When you’re structuring an estate plan—or when you’re going through the process of settling an estate—you’ll want to consider the roles executors and trustees play. Depending on how an estate is structured, each may play an important role.
When it comes to responsibilities, there are a few key similarities. Both executors and trustees are:
- Typically responsible for disbursing assets to beneficiaries.
- Responsible for paying taxes.
- Supposed to remain faithful to the wishes of the deceased.
The differences, however, can be more pronounced.
The role of executor
An executor, often a close family member or friend of the deceased, is responsible for distributing the estate (property, assets, possessions) based on the will. (See “How Not to Choose an Executor.”)
When an executor’s role begins
The executor’s role starts based on state-specific probate requirements, such as the need for a certificate to be issued by a court concluding the will of the deceased is legally valid.
Duties of an executor
- Reviews provisions of the will and locates heirs.
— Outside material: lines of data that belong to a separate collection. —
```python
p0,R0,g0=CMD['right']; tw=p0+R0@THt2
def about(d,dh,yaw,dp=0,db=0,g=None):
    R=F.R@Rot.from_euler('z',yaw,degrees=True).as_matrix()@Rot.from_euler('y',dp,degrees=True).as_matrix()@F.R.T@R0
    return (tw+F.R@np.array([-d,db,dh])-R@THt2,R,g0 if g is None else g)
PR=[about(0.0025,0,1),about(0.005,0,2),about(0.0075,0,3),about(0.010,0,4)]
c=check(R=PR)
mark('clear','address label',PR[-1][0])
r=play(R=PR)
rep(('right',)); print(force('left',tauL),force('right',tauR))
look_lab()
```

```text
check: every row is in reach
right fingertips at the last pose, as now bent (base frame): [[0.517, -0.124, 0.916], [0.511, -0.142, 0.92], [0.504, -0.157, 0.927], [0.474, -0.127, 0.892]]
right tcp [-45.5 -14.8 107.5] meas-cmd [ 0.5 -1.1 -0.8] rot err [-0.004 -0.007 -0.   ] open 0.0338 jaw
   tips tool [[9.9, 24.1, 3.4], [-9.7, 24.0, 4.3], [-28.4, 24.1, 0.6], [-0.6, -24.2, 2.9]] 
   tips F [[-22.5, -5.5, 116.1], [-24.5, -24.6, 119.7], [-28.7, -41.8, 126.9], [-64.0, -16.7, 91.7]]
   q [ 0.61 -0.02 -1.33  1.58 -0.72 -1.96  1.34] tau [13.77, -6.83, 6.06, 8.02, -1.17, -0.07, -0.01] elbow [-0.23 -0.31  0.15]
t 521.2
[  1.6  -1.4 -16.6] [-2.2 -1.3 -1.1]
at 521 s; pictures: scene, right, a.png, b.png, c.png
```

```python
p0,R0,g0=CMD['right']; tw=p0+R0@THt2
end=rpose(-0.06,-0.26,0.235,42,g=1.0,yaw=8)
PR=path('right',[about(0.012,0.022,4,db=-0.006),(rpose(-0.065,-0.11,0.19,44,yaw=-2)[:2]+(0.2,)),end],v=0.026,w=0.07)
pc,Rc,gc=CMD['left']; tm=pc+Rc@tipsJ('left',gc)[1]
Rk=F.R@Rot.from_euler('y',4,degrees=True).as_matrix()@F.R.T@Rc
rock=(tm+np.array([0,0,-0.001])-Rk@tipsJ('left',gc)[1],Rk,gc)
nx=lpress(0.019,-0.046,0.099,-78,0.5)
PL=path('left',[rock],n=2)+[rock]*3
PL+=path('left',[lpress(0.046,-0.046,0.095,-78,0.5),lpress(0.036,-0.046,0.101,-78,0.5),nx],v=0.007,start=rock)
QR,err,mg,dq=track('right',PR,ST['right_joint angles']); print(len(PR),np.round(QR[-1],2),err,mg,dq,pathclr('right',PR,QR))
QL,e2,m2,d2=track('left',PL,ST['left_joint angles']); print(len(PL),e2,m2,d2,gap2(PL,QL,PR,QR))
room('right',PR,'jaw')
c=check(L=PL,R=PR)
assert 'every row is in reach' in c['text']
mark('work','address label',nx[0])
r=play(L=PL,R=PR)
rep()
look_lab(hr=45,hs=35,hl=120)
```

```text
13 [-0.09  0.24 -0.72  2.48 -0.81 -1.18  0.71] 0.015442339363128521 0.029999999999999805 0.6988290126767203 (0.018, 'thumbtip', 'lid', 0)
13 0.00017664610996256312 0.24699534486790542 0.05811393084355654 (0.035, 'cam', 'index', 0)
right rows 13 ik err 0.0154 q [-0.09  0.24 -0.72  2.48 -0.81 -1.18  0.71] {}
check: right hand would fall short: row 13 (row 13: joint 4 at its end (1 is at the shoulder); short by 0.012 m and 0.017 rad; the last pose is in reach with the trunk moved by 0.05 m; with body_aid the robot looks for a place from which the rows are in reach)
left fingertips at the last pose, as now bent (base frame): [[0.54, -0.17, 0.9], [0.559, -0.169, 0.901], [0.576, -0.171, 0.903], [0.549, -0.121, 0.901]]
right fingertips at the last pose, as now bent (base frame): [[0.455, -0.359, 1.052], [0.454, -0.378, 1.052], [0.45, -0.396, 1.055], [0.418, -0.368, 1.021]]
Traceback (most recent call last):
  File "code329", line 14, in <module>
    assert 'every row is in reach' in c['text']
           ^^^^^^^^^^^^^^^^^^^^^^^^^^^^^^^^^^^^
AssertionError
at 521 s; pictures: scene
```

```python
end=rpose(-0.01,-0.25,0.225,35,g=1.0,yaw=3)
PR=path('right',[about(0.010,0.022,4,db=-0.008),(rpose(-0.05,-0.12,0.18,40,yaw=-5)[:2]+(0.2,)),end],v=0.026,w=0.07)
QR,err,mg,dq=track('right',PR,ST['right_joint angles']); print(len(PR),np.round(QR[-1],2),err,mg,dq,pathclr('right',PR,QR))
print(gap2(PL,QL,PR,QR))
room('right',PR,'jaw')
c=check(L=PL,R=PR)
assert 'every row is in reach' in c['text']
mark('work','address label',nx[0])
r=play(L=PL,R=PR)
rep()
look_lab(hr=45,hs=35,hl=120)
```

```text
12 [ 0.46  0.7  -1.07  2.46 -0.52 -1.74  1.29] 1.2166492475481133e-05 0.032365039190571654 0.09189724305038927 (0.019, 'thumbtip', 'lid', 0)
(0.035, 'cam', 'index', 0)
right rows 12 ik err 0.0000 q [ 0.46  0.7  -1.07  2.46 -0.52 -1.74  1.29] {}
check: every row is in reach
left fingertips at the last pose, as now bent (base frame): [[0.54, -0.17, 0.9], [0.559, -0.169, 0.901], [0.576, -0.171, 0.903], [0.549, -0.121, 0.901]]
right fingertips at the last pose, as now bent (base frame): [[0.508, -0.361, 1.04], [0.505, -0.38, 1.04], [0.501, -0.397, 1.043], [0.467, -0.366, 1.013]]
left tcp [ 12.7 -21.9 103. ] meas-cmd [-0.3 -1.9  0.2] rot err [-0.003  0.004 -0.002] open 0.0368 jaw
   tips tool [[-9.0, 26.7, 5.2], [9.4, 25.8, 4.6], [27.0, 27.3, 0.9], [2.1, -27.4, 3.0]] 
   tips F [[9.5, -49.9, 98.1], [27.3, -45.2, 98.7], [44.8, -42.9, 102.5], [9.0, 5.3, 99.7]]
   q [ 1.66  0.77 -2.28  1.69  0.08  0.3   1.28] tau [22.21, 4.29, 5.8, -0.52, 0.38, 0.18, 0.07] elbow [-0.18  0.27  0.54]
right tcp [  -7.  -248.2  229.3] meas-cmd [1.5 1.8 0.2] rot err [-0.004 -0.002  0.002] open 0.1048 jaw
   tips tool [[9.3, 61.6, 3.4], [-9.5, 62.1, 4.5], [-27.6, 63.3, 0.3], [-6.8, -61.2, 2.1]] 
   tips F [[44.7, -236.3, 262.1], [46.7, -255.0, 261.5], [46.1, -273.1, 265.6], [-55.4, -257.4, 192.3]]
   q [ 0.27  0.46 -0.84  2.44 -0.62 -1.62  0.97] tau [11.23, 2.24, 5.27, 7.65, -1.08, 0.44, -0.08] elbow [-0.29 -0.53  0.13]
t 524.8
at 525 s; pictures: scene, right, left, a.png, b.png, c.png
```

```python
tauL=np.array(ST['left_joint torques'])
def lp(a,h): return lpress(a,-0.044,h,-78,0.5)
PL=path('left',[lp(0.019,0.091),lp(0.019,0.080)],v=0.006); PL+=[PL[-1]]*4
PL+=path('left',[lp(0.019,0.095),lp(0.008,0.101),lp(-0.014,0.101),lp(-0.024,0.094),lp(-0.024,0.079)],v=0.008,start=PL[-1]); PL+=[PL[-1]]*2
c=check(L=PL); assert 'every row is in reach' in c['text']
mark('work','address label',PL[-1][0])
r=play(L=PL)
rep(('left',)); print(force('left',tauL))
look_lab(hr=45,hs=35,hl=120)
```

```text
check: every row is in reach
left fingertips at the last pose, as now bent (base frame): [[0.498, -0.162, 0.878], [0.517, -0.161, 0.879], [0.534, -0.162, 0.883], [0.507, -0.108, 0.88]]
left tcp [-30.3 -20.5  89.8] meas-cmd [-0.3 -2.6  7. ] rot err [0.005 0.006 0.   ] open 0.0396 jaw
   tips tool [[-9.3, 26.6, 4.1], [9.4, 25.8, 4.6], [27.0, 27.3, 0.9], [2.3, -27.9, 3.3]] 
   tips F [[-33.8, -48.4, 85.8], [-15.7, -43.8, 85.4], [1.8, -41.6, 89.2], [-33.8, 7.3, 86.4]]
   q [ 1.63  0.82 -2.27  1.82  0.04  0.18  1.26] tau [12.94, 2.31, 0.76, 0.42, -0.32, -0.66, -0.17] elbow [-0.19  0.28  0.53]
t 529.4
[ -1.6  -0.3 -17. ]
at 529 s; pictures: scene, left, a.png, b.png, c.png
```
- Discusses preliminary probate steps with an attorney.
- Must safeguard and marshal the probate assets in the estate.
- Manages the process of probate court oversight, which may include getting the court’s permission to sell and distribute real estate assets.
- Obtains nonprobate asset information such as assets in trust that are payable upon death and those with beneficiary designations such as life insurance.
- Serves as an executor for life.
The role of trustee
A trustee is a designated estate manager who also assumes the roles of overseeing distribution of a trust, or account that holds finances or assets for distribution.
When a trustee’s role begins
A trustee’s role starts when an appointment is accepted in writing, which could be when the original trustee dies or resigns.
Duties of a trustee
- Must identify, safeguard, and marshal assets titled in the trust’s name or payable to the trust.
- Administers the trust and is responsible to its beneficiaries (normally without oversight).
- Monitors assets for quality and preservation, recognizing near-term distribution requirements.
- Monitors and manages ongoing trusts to meet beneficiaries’ needs.
- May be required to keep the trust operational for the surviving spouse’s lifetime or for one or more beneficiaries.